Well, only if it's in the presence of something it can oxidize.  It's certainly not going to "explode" in an atmosphere of CO₂; the atmosphere is already oxidized.  Granted, the spacecraft itself would likely be at risk, depending on what it's made out of, so yeah, perhaps not a great choice.  And quite aside from corrosion / oxidation concerns, it loses out to (for example) H₂O on several fronts, simply from a physics/engineering perspective:  nearly twice the molecular weight; requires heavy containment to store as pressurized gas; requires large amounts of energy to liberate if it's stored in some chemically bound form.

11 hours ago, PB666 said:

There is not much hydrogen in space, (something like 10-9 moles per cubic meter of space) but if you were going to use it to pressurize balloons you might could scavenge enough to fill a balloon, in particular if you were operating around Venus you probably could use Venus as a lens to focus solar plasma into a space that you could magnetically confine and collect it.

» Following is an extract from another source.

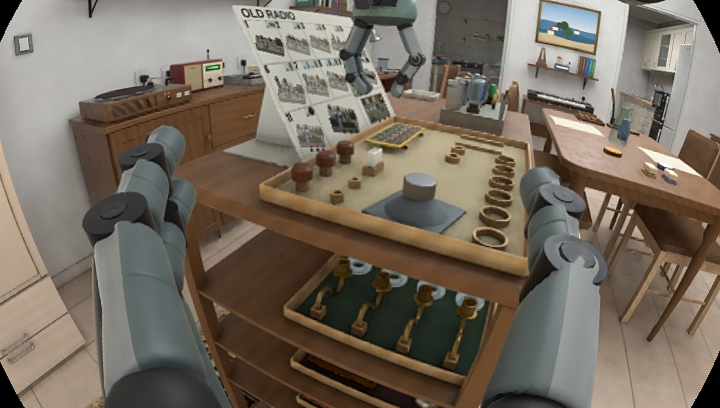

I find it unlikely in the extreme that any reasonable spacecraft would be able to harvest enough bulk hydrogen from space to be able to fill a balloon with it.  Space is empty, and "use Venus as a lens" sounds like hand-waving to me-- where did that come from?

11 hours ago, PB666 said:

Since Venus repels hydrogen

[citation needed]

11 hours ago, PB666 said:

it is concentrated and could be collected from that space.

[citation needed]

...I'd like to see some evidence for both of the above claims.  And even if it both of them were true, you'd still need to demonstrate that whatever apparatus you're proposing (to somehow collect and concentrate such hydrogen to bulk quantities and densities sufficient to use as a lifting agent) wouldn't be so big and heavy that it would defeat the purpose of going for hydrogen in the first place.

3 hours ago, PB666 said:

methane

Slightly lighter than water vapor (molecular weight 16, compared to 18), so it has that going for it.  It's a gas with a low boiling point, though, which means you'll still have the problems with pressurized or refrigerated storage for keeping it around when it's not in gaseous form in the balloon envelope-- which means a lot of extra weight.  Or if you're proposing to manufacture it in situ out of Venusian atmospheric components, there'd be the concern about how heavy would the equipment have to be for doing that (including the needed power source).

3 hours ago, PB666 said:

ammonia

Slightly lighter than water vapor (molecular weight 17, compared to 18), so that's not bad.  Liquefies reasonably readily at manageable pressures, so it's somewhat harder to store than liquid water but a whole lot easier than methane (or other low-boiling-point gases).  Gaseous at a broader pressure/temperature range than water is, so it has that going for it, too.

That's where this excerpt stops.